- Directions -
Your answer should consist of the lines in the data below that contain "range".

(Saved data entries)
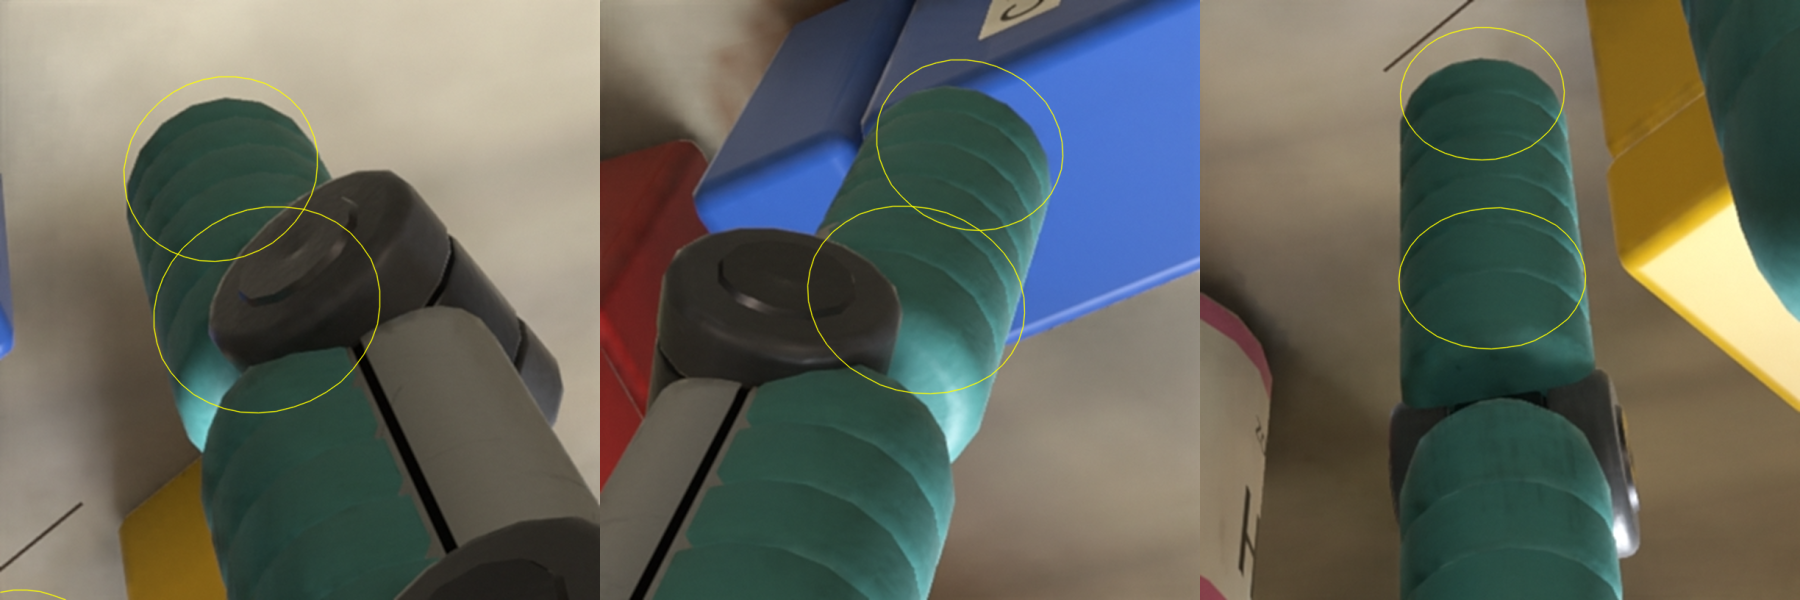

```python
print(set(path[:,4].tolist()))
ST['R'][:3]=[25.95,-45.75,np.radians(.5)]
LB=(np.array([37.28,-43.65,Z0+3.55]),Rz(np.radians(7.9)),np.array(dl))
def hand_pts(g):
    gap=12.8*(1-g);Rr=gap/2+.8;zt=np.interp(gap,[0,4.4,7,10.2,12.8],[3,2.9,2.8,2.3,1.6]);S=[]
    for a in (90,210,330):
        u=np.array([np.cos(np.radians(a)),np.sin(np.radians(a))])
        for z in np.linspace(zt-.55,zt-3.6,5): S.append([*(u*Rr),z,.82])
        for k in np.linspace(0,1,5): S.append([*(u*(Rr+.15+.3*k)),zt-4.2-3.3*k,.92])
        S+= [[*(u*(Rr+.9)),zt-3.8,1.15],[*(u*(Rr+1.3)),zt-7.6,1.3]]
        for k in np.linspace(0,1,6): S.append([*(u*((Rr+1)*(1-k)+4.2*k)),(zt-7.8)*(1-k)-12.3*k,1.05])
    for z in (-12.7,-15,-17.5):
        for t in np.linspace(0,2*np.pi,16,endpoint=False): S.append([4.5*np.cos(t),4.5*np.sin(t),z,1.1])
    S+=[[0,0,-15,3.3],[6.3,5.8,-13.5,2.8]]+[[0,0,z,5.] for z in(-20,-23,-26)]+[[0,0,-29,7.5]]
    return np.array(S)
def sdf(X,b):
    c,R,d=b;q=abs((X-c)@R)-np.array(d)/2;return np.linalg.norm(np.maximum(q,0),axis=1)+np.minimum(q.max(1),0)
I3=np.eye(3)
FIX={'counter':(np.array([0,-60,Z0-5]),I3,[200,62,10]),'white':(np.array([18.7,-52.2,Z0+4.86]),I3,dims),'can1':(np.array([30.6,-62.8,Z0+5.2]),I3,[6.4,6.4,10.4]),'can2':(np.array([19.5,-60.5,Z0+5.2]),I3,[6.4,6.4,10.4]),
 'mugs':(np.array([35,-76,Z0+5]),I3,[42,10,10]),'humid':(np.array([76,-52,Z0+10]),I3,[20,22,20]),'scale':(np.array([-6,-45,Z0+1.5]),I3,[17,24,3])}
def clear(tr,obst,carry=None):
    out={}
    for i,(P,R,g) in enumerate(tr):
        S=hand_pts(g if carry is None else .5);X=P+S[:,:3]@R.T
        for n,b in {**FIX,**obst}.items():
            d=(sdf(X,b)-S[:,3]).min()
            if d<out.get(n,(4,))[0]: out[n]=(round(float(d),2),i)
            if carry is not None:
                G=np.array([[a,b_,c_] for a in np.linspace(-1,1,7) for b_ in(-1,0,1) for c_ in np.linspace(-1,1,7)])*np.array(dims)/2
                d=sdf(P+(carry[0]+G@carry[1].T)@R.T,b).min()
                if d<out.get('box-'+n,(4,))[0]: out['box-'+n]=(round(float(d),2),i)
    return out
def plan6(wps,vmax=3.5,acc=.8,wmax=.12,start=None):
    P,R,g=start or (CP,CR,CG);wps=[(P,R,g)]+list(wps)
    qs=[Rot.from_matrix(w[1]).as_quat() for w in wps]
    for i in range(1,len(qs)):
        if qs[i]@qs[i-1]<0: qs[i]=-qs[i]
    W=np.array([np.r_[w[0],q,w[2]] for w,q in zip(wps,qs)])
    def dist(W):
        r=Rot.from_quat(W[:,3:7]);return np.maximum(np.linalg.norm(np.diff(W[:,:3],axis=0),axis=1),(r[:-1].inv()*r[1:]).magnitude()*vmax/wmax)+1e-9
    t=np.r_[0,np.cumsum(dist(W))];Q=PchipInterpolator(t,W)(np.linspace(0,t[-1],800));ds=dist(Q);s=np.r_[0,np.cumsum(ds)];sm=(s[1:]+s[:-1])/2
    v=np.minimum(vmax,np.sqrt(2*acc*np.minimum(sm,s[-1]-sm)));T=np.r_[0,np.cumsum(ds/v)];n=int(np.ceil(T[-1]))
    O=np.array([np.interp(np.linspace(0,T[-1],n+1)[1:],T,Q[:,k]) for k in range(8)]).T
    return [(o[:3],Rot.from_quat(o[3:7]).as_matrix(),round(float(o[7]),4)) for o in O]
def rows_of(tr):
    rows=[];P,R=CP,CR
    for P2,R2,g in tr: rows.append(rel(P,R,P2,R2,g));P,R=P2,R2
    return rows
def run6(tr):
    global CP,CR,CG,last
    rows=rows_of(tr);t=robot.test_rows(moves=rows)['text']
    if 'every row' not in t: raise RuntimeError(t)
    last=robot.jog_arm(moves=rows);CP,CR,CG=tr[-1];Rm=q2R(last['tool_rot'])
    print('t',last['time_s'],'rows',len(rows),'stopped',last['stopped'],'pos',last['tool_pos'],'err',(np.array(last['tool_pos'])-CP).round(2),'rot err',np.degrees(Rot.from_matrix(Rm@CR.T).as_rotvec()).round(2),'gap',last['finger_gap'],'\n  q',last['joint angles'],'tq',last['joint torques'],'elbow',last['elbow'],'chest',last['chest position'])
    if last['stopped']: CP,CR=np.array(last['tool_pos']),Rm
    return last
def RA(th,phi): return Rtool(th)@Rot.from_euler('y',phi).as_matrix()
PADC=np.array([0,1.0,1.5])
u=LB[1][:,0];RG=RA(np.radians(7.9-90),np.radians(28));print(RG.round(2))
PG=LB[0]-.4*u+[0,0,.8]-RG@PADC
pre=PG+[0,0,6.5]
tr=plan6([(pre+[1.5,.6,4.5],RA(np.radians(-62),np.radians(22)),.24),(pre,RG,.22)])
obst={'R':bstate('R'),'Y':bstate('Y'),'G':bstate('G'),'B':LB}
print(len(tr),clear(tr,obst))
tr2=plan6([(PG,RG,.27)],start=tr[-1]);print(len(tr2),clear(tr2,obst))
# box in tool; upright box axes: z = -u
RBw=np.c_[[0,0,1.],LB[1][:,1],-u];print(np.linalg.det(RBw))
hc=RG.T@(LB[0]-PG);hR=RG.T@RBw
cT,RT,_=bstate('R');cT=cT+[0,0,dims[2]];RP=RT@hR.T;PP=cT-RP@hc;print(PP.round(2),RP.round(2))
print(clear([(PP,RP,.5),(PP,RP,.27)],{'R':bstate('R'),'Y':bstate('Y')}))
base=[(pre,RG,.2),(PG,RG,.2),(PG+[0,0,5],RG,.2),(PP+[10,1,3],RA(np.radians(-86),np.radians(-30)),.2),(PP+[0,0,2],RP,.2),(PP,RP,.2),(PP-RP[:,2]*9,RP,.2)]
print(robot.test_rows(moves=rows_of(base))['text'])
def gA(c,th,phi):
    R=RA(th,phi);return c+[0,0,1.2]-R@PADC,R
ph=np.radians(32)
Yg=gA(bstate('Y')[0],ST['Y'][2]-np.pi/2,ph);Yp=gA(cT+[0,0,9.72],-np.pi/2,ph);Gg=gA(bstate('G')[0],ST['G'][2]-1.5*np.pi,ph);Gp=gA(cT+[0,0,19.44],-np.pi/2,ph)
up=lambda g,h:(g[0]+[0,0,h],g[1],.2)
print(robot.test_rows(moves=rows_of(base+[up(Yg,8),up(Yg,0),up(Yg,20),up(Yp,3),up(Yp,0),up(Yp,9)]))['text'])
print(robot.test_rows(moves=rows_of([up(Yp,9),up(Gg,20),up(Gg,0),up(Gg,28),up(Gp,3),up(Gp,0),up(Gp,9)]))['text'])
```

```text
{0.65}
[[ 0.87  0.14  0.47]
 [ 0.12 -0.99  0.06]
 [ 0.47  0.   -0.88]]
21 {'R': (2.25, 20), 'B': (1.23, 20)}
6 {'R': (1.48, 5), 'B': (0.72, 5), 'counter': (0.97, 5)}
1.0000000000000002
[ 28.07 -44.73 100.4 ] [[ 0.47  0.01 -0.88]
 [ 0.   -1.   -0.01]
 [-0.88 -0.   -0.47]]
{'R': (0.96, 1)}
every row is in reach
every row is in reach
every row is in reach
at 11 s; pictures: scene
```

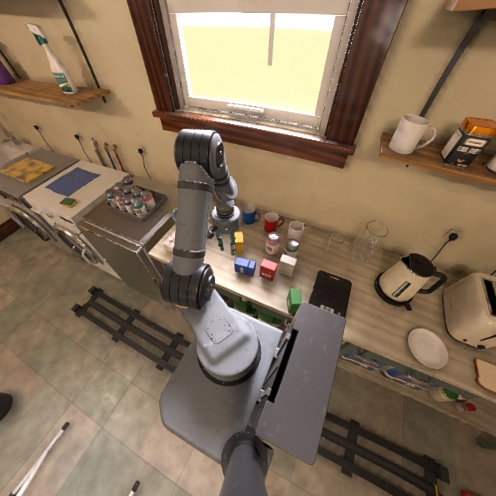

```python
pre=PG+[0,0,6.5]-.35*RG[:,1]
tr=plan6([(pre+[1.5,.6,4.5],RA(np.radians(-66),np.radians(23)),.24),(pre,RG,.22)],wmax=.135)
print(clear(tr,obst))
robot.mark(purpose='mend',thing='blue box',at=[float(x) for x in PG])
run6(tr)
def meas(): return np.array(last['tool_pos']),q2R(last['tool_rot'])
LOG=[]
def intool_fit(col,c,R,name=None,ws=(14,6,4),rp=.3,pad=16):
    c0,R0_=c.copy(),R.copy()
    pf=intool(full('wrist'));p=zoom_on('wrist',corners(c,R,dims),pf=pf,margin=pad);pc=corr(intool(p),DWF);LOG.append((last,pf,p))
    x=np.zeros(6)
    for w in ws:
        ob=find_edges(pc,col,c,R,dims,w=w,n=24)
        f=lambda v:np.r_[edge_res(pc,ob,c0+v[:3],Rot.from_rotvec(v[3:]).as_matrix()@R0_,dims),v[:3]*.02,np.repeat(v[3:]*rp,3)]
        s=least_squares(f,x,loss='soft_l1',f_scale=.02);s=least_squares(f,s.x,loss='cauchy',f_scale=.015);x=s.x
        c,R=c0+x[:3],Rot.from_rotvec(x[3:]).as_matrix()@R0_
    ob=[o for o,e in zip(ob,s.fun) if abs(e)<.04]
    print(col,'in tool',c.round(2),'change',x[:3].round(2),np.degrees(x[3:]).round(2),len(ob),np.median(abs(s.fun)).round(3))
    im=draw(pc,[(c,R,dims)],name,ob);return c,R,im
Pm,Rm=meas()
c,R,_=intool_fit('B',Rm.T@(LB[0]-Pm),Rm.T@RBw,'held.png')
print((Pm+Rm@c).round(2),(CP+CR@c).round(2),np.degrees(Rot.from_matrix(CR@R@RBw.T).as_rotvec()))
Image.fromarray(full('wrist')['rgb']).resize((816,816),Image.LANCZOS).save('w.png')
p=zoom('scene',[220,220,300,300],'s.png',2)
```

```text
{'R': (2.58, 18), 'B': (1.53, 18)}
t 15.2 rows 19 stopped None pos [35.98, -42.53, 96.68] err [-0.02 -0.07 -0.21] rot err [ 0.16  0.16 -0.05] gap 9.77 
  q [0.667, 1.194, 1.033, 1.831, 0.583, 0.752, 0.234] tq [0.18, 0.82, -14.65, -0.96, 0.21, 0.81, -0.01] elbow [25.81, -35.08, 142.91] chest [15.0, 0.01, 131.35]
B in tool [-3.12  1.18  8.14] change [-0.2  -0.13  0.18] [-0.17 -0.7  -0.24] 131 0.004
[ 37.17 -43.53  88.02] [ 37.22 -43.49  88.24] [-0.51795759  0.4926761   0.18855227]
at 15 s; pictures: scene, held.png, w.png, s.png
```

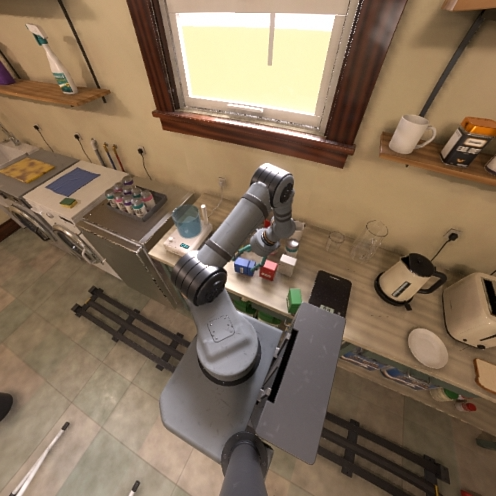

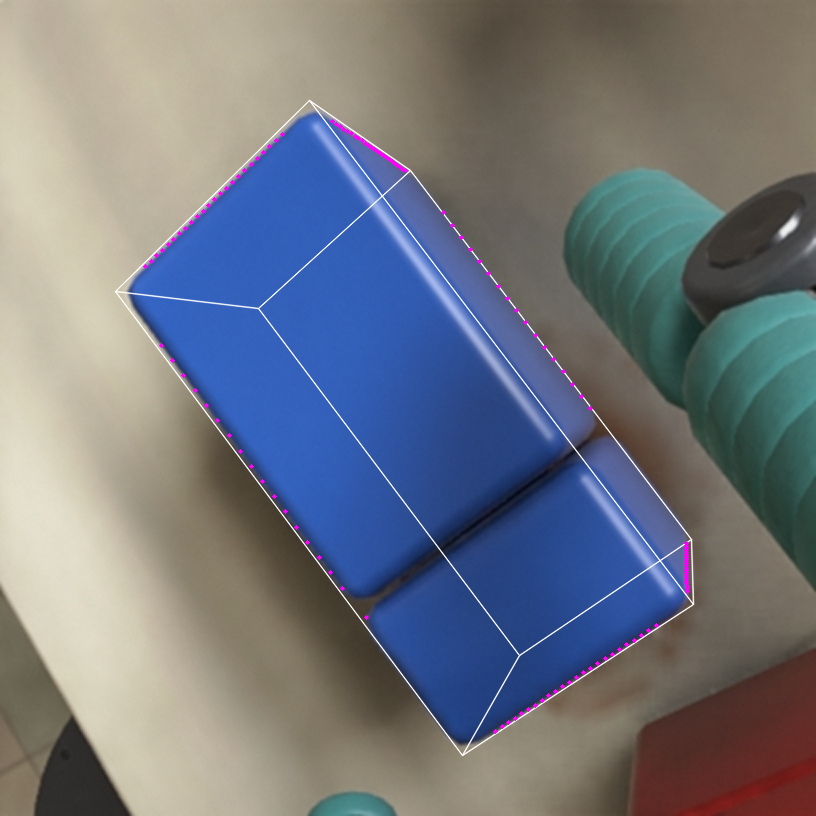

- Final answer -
    for i in range(1,len(qs)):
    O=np.array([np.interp(np.linspace(0,T[-1],n+1)[1:],T,Q[:,k]) for k in range(8)]).T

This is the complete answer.